On the other hand, backpropagating Ca2+ potentials are dependent on the resting state of the interneuron. At relatively hyperpolarized membrane potentials, synaptic activation can lead to initial excitation followed by a relatively short calcium plateau potential (~100 ms) that can propagate through the dendritic arbor leading to transient increases in F2 terminal output (Figure 2C)[19]. More recently, tetanic stimulation of retinogeniculate axons using relatively high intensity stimulation (0.5–1 mA) can produce prolonged action potential discharge in mouse dLGN interneurons [29]. In a subpopulation of interneurons, this strong stimulus produces a robust, large amplitude, long duration (>10s) Ca2+-dependent plateau potential that can in turn backpropagate into the dendritic arbor and leads to a robust increase in GABA output from these cells. The backpropagation of these Ca2+ potentials could produce relatively synchronous, lasting activation of F2 terminals, and in this case the dendritic arbor would provide a global output of inhibition. This would be analogous to the widespread output that typically occurs when the axonal arbor is excited. It is unclear whether single interneurons can give rise to both local and global F2 output or if this may be due to intrinsic characteristics of distinct interneuron subtypes.

As we continue to investigate the distinctive conditions that engage these different types of inhibitory outputs and the underlying cellular pathways, it will be imperative to determine if these findings can be generalized across other thalamic nuclei that contain interneurons and F2 terminals (e.g., [42]). As an example, when recording from rat dLGN interneurons, strong tetanic stimulation of retinogeniculate afferents produces a short-lasting synaptic depolarization that is completely blocked by iGluR antagonists [22,23]. In contrast, similar tetanic stimulation in mouse (C57/Bl6: GAD-GFP) dLGN interneurons can produce long duration calcium potential (duration ~100–200 ms), and at higher intensities a robust prolonged depolarization (>10s) accompanied by sustained action potential discharge [19,29]. To date, studies supporting local influence of F2 function have been conducted in cat and rat dLGN, whereas the global actions of F2 terminals and backpropagation have been carried out in mouse dLGN. The implications of the focal versus global inhibitory output of these presynaptic dendrites could significantly impact information transfer via thalamocortical pathway. While current studies have focused on this issue with regards to glutamatergic regulation of interneuron output, it is unclear if other neuromodulators (e.g., acetylcholine, dopamine, serotonin) can have distinct types of spatial and/or temporal regulation. Future studies should also address if the qualitative differences that have been reported (e.g., prolonged Ca2+-dependent plateaus) are due to distinct subtypes of interneurons, and thus perhaps a specific subtype of interneuron have backpropagating Ca2+ potentials whereas other interneurons do not posses such characteristics. Clearly our understanding of interneuron function, but more specifically presynaptic dendrites, is in its infancy, and how these F2 outputs shape and regulate thalamocortical processing is a work in progress.

Highlights.

  • dLGN interneurons release neurotransmitters via axonal outputs as well as presynaptic dendrites.
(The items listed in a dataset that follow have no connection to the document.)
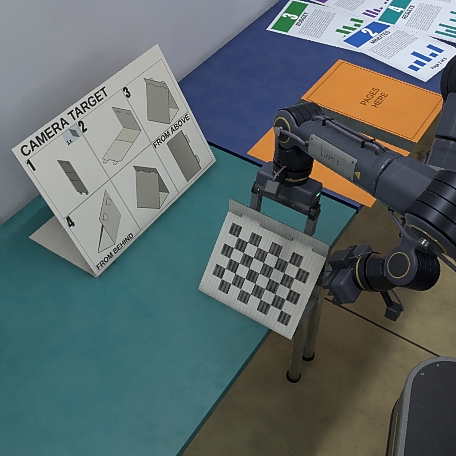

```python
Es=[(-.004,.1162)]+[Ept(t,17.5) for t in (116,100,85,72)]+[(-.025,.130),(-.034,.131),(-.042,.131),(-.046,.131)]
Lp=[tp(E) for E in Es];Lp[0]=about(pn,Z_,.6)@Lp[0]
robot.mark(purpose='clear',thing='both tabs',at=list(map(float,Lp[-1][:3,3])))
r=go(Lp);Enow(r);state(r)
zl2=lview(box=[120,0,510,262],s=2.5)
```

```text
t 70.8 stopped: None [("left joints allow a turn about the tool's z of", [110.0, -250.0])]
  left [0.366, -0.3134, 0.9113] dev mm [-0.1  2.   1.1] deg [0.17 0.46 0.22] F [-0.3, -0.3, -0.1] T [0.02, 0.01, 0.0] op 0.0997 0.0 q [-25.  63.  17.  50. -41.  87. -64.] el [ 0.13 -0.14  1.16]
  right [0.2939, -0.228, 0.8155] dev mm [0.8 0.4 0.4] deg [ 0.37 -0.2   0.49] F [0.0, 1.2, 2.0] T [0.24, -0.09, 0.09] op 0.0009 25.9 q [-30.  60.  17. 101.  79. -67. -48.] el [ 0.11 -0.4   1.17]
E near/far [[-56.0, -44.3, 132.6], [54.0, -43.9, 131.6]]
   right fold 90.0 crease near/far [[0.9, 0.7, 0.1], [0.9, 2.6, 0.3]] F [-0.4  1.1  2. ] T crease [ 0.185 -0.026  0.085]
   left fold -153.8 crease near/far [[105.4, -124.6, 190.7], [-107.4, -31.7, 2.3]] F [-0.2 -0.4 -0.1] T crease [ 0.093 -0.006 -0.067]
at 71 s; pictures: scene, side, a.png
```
  • Neurotransmitter release from presynaptic dendrites is regulated by multiple neuromodulators.

  • Local activation of presynaptic dendrites can occur independent of somatic activity.

  • Backpropagating activity into dendritic arbor can provide synchronous release throughout arbor

Acknowledgments

This work was supported by the National Institutes of Health grants EY014024 and MH085324. I thank Dr. J. Beatty for helpful comments on the manuscript.